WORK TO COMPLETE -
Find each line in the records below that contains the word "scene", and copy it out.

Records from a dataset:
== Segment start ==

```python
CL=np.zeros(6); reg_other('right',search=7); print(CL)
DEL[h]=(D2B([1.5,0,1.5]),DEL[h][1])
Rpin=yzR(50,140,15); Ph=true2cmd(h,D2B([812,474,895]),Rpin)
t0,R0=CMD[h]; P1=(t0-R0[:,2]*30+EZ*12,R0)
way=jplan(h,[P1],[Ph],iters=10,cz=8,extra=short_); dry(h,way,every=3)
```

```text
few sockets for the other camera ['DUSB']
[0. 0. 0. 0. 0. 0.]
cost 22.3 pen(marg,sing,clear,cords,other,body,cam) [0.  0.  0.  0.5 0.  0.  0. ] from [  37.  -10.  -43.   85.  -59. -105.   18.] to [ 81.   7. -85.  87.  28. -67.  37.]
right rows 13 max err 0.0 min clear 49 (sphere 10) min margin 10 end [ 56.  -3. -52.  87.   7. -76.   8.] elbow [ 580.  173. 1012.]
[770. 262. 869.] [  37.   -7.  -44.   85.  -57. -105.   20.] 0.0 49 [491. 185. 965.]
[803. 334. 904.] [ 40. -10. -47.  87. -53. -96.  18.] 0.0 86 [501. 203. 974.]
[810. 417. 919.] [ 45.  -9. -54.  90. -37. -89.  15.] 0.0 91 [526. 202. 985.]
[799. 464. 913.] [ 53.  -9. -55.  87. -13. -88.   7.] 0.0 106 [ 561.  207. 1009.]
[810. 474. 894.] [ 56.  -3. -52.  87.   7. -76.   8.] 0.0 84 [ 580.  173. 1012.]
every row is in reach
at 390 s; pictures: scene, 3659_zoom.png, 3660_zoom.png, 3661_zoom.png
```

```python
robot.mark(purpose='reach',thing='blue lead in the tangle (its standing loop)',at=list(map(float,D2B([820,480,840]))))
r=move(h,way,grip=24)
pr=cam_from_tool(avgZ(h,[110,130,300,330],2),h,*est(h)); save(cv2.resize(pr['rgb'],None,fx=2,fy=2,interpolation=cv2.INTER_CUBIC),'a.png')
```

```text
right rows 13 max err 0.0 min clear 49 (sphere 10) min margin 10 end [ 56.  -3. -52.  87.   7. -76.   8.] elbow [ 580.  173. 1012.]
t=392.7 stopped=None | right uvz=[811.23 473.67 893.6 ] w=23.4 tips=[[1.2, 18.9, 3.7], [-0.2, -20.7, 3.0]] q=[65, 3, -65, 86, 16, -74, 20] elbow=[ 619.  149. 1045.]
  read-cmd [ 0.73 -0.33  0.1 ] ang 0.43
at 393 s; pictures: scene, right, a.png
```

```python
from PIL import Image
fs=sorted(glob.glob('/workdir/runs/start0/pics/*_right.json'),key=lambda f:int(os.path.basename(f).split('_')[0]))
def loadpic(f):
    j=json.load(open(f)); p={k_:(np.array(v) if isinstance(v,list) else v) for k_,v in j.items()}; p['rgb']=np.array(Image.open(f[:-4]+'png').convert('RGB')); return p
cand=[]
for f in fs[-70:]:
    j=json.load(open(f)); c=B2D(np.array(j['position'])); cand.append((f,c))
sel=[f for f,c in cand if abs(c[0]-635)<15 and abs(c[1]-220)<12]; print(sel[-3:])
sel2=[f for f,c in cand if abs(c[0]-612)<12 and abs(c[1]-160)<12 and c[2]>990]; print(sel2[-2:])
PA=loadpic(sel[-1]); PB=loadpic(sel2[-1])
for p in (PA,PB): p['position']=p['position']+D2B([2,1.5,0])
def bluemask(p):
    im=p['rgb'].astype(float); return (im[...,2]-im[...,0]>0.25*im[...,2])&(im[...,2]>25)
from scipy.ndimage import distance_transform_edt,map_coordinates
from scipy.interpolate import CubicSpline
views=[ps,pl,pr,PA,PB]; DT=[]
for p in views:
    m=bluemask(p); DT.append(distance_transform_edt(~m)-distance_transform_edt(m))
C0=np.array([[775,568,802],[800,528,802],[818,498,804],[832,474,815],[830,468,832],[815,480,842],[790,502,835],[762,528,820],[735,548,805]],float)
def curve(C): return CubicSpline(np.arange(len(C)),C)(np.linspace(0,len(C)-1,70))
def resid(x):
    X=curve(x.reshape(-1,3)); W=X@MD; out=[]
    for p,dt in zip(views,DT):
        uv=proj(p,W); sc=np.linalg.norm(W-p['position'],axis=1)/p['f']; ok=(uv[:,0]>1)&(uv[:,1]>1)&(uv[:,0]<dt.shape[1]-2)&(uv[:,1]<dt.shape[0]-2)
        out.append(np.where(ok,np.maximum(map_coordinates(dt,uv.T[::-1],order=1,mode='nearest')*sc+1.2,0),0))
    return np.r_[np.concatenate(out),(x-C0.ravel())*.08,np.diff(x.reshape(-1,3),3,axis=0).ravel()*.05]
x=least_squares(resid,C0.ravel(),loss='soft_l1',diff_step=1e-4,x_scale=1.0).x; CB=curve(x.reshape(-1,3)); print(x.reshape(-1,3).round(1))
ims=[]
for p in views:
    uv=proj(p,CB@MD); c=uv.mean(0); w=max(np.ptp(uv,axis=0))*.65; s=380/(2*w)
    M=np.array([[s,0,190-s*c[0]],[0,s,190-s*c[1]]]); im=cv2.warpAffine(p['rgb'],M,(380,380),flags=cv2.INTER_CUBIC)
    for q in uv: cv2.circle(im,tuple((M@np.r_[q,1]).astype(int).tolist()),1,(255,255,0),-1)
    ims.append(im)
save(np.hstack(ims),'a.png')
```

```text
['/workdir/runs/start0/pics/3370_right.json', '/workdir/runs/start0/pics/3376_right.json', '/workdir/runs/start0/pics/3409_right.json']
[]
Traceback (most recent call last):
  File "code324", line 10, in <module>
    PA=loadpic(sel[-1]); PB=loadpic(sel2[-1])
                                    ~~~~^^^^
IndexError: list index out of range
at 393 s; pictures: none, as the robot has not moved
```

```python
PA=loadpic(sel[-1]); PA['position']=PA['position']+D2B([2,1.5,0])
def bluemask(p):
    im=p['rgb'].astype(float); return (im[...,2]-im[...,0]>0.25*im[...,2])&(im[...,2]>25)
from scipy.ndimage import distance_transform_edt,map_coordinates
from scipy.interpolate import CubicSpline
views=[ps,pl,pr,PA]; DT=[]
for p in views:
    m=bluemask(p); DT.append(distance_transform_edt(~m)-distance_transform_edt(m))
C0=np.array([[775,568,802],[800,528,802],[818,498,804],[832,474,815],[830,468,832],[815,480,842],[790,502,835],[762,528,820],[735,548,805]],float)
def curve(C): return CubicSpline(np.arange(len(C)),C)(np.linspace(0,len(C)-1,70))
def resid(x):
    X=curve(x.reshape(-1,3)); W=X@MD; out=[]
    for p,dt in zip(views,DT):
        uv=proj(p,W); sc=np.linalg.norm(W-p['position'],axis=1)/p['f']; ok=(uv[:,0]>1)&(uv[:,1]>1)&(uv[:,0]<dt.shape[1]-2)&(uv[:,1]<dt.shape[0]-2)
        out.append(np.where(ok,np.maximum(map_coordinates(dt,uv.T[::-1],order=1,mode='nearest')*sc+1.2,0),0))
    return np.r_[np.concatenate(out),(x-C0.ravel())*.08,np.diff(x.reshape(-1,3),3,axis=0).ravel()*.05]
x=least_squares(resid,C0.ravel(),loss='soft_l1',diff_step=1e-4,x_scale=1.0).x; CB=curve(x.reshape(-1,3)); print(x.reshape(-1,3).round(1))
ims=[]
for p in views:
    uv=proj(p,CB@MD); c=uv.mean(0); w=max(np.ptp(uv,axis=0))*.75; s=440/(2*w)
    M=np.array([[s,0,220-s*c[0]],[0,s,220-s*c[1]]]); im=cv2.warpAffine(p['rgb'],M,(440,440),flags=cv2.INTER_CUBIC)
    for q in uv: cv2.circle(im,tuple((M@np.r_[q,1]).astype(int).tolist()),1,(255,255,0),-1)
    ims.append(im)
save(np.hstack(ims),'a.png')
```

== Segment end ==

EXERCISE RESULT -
at 390 s; pictures: scene, 3659_zoom.png, 3660_zoom.png, 3661_zoom.png
at 393 s; pictures: scene, right, a.png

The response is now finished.